I have been enjoying the active discussions on the recently formed Future of Subject Headings list run by the American Library Association. The Library of Congress has already abandoned keeping track of series headings; now we are nervous that subject headings may be the next thing to go.
Of course, librarians by constitution tend to be a bit nervous. We enjoy predicting our own doom, and have been doing so regularly for quite some time now. Whether it was Melvil Dewey attempting to standardize library practices, the advent of the card catalog, the end of the Mansell project (somebody did finish it, right?), ordering catalog cards from OCLC instead of Library of Congress, the end of Prism, keyword searching, or predictions of a post-literate society, we have been sure that the Next Big Thing will spell the end of professional librarianship as we know it. (Click here for a delightful article about touring the Vatican library, including reminiscences about the Vatican's first card catalog.) Add to that budget cuts, spiraling serial prices, and animated librarians, and it's no wonder that some of us aren't sleeping so well these days.

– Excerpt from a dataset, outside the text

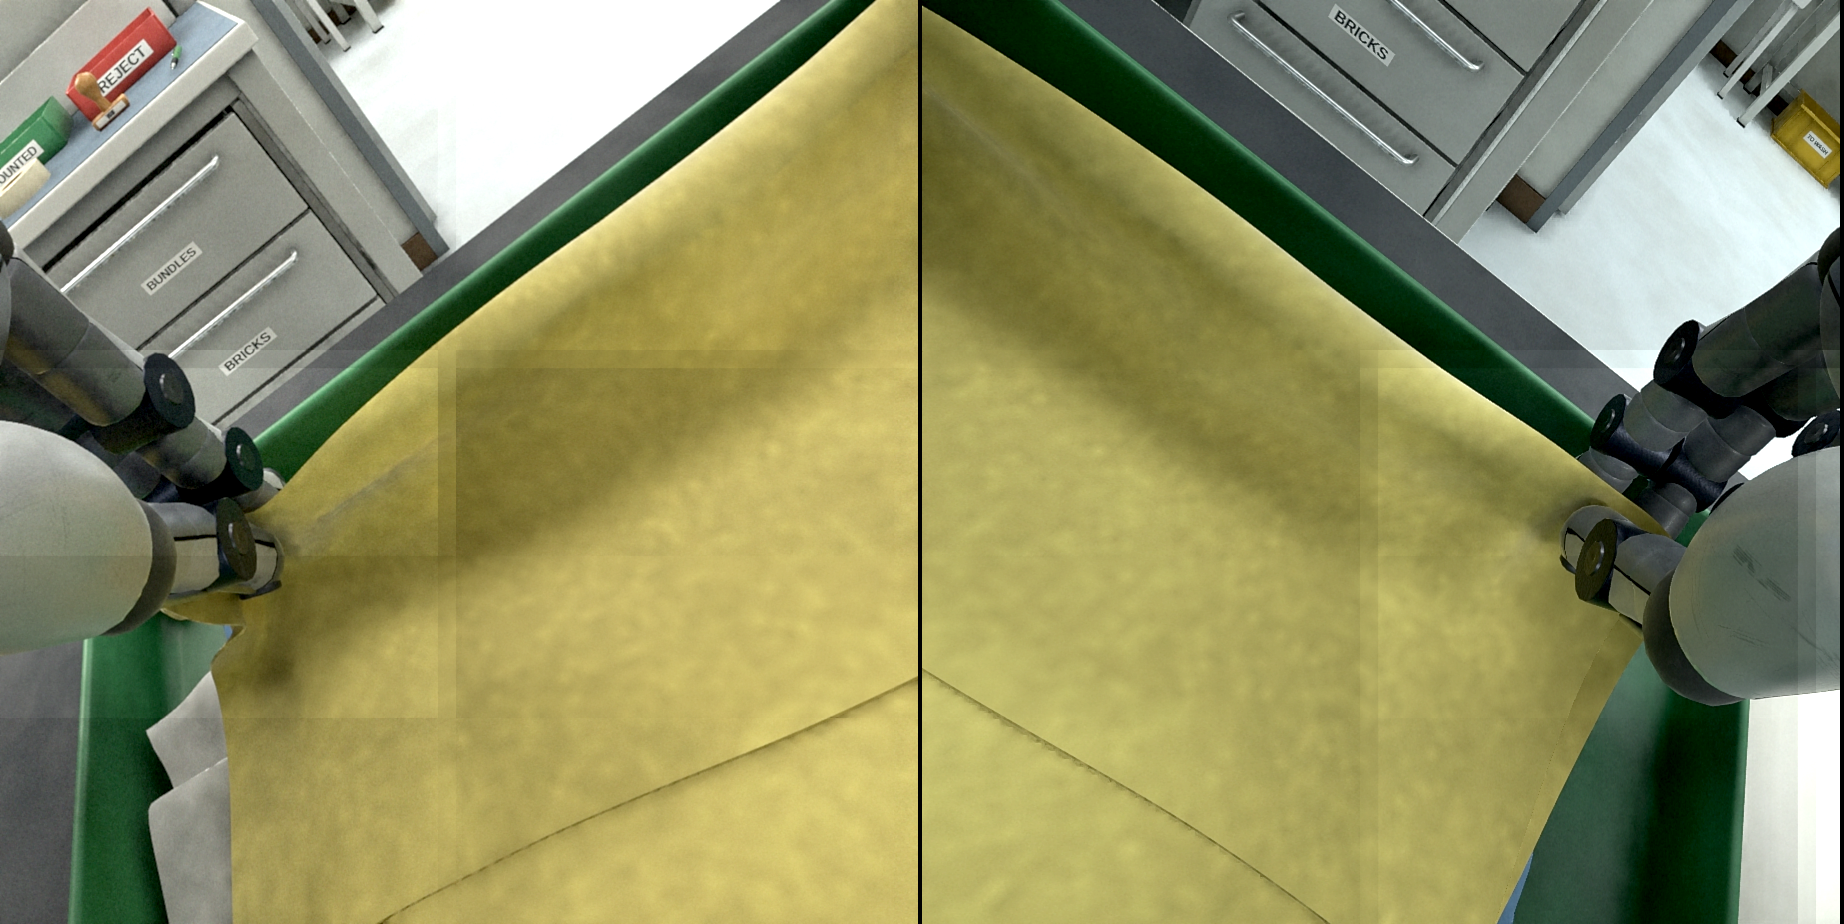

Thus the discussion of subject headings on the Future of Subject Headings listserv. If most students use keyword searches to find their materials, why do we need subject headings in the first place? Subject headings may make librarians happy, but what do they do for the average library patron? The Future of Subject Headings list has already generated an impressive analysis of what is both good and bad about subject headings. Like most good/bad lists, the things that are good or bad about subject headings are heavily dependent on context. The Google-ing down of search strategies is going to force us to change--again--the way we teach students to search for resources; the role that subject headings will play in the future will to some extent depend on how well we can adapt the controlled vocabularies of LCSH to a keyword-based environment.
Which brings me back to the threatened demise of librarians. One of the luxuries of being a theological librarian, particularly in a seminary context, is that you get immersed in religion and theology in a way that makes it easier to navigate theological resources by feel. It's a deep subject, and we Protestants have done our best to make sure that areas like ecclesiology are as complicated as possible. (Have you ever imagined a world where you would only need the term "Church" and everyone would know what you were talking about?) But it is a manageable subject, and with time, there is a growing familiarity and capability with the terms and history of theology.

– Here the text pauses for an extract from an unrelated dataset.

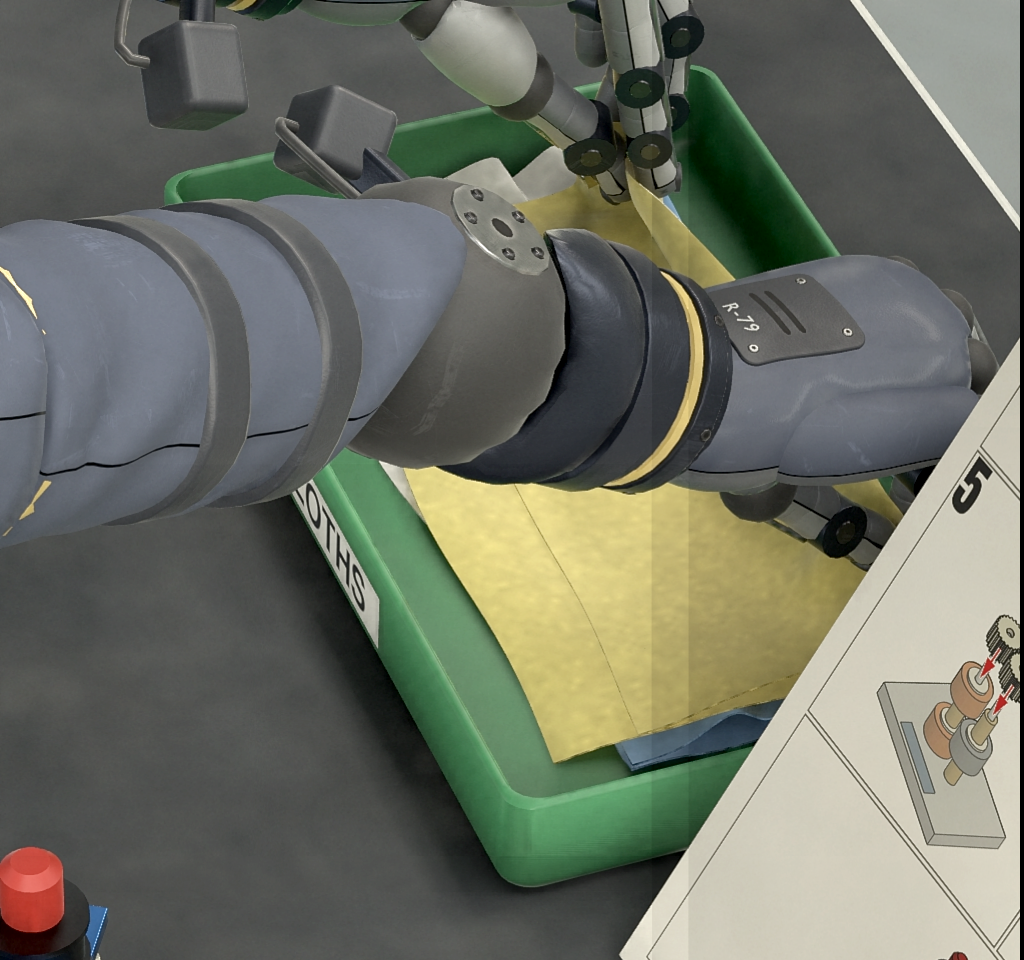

So, too, with any discipline that any librarian loves and spends time with over the years. Because we are librarians, we may never gain the subject expertise of a practitioner in our field, but because we are librarians, we do gain a facility with navigation--with association--that allows us to organize and locate good resources. We are LCSH incarnate. No one of us holds the entirety of the Big Red Books in his or her head, but we know our own areas, and we are very good at collaborating. We may not control the budgets and the programming that will determine whether LCSH survives another generation, but people who want to find resources in a sea of information will still be glad to have us around.